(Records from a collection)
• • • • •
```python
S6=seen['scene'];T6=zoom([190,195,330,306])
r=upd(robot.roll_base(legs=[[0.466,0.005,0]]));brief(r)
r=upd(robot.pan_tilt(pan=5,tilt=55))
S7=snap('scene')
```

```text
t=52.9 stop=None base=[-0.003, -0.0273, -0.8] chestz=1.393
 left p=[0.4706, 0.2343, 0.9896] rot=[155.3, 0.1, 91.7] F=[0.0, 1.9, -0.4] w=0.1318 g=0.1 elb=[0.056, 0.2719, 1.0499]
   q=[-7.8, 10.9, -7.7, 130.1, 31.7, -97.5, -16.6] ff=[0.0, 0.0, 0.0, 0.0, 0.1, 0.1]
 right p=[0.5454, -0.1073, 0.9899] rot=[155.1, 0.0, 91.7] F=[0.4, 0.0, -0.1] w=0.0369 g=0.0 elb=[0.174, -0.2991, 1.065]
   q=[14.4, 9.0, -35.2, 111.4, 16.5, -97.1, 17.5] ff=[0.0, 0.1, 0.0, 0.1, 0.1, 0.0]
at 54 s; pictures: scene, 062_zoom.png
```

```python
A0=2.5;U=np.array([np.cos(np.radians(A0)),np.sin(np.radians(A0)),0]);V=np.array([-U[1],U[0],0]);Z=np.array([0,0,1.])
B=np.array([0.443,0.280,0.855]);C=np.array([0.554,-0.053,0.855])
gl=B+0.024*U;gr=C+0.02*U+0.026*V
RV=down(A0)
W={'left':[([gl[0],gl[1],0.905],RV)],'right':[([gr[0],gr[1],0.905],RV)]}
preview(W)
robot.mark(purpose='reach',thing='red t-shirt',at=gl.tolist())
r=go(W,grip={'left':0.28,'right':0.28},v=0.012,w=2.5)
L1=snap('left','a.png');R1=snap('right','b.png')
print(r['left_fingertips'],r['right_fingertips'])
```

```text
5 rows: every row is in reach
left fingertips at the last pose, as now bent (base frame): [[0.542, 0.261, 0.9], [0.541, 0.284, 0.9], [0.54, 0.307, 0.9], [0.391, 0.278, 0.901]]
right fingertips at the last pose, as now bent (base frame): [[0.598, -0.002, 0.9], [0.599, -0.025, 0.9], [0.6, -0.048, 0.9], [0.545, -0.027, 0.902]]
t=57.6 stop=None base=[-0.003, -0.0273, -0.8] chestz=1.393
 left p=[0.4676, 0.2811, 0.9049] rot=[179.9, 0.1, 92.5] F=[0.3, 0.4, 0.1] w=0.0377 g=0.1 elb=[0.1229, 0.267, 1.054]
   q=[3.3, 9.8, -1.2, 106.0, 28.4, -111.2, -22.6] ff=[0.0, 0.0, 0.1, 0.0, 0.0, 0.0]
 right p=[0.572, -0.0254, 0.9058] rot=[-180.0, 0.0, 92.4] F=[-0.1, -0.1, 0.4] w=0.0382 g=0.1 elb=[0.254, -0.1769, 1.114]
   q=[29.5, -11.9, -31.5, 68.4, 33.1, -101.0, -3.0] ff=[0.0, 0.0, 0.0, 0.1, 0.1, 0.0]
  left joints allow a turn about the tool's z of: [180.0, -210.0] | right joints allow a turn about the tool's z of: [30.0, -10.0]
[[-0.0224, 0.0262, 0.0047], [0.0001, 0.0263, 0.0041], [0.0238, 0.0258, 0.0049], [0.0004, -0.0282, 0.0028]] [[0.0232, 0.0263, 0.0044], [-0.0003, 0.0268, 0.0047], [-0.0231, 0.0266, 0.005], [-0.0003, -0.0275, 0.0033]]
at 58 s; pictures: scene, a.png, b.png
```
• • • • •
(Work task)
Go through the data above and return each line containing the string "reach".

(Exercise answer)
robot.mark(purpose='reach',thing='red t-shirt',at=gl.tolist())
5 rows: every row is in reach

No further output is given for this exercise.